How I’d like to respond:
- “lol”
- “I’d be happy to help; my rates start at $125/h with a 3-hour minimum”
- “gee, when I worked there and I couldn’t get into a locked file, I’d simply recreate it. Can’t anyone there now do that? If not, I’d be happy to help – my rates start at $125/h”
- “I know of what you seek, but I dare not divulge the information. You must climb high into the mountains beyond Mistshire and locate the Lair of the Ancients. If you are able to survive their arduous tests, they will tell you how to find Grim Sal’dornos – he is the only one who can tell you how to unlock the secrets of the Quarterly_Performance_Evaluation.doc”
How I will respond, because as much as I sometimes wish otherwise I do not go out of my way to be an asshole:
- “Try the following: <possible passwords>”
I’m a pussy, but I’m not a jerk.
I think that’s probably fair.
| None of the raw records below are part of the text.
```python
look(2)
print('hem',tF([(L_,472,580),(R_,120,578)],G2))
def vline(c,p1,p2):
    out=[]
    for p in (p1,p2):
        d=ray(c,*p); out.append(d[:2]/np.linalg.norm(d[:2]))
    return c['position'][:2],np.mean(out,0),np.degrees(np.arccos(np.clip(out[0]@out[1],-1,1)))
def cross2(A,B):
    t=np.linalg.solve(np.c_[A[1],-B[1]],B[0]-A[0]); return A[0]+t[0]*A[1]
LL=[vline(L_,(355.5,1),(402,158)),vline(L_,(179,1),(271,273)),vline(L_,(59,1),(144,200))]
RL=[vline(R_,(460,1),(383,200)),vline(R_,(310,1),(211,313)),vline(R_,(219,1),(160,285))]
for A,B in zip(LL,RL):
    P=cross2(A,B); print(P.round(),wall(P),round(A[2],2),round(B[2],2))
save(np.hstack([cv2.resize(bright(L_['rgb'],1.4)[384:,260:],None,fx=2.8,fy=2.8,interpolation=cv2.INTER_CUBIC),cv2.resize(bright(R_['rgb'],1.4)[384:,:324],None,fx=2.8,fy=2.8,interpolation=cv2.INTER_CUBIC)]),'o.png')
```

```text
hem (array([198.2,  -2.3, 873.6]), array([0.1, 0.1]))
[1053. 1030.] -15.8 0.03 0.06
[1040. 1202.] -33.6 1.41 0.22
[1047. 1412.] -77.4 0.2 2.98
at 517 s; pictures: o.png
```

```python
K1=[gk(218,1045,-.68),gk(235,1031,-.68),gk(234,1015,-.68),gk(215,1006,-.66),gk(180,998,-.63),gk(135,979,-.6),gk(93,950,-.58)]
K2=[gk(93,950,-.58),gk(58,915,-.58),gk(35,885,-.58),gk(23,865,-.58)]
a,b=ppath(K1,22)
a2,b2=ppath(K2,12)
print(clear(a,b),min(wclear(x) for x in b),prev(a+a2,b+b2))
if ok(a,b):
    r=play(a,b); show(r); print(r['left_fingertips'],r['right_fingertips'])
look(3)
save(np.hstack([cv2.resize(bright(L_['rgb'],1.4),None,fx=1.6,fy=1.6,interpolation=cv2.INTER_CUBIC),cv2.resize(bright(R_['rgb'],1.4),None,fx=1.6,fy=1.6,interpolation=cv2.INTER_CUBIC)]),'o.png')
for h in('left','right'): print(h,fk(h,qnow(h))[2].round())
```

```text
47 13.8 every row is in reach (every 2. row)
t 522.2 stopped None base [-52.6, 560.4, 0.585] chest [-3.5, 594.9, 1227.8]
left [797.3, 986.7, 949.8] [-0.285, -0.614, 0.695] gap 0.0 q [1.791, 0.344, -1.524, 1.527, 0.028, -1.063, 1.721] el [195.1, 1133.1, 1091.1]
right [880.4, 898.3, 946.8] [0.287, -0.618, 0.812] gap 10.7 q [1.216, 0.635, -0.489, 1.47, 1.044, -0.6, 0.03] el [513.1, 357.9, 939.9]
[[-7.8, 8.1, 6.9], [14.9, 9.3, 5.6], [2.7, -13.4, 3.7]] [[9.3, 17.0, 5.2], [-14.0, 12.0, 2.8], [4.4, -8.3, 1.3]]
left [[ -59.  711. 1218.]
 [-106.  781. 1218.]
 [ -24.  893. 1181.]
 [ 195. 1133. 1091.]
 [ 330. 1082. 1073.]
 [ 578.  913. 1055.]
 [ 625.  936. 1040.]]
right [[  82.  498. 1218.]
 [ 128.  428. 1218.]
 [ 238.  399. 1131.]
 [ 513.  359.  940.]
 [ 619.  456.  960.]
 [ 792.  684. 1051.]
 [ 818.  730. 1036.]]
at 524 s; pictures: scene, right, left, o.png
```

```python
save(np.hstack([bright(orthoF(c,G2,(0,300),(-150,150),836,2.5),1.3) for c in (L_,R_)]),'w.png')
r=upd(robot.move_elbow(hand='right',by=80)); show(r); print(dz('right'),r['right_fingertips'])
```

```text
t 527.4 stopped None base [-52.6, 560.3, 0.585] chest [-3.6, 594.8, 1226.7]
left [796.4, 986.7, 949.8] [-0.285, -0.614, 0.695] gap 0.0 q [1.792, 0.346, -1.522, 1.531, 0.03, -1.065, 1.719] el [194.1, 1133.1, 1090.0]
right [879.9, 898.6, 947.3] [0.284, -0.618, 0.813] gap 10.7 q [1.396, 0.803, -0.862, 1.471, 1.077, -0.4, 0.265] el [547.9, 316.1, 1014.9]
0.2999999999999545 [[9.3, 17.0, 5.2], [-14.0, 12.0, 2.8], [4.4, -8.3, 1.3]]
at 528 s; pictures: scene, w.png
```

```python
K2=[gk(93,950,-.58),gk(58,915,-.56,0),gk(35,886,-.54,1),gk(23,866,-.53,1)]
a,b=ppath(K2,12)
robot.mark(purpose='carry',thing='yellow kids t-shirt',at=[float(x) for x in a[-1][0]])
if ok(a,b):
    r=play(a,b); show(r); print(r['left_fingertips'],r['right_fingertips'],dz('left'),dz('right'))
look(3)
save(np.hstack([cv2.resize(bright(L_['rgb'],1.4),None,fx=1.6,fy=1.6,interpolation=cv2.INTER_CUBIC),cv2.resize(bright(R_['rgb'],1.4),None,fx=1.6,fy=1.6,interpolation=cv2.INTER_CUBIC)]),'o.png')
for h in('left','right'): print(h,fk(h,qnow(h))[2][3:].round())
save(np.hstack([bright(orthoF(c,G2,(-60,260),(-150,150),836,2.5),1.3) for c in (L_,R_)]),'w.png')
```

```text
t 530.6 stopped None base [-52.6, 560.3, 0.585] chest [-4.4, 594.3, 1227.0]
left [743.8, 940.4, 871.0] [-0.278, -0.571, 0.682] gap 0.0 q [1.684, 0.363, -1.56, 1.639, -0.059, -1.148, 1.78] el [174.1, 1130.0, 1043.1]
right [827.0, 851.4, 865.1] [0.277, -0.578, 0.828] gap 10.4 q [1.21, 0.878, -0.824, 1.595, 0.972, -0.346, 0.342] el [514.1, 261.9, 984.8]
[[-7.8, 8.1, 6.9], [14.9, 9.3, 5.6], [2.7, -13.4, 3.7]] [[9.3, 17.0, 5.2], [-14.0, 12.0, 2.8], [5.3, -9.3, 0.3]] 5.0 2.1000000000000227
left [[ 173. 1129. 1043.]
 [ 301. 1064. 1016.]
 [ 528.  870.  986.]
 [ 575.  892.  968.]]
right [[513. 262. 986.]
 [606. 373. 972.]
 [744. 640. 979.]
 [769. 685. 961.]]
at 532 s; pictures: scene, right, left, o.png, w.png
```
While most of us (including me) would think about the first responses, even share them with our friends or on twitter, in the end we’re professionals, and need to act as one. Sometimes that comes with a bit of sadness that we can’t have a little more fun in situations like this when karma’s a bitch.
I lol’d
You could at least throw in some bogus passwords into the list. Never know, 2girls1cup might be the password.
What about not responding to the email at all?
But where’s the fun in that? Besides, if I think I can help .. well, not answering is still being a dick, isn’t it?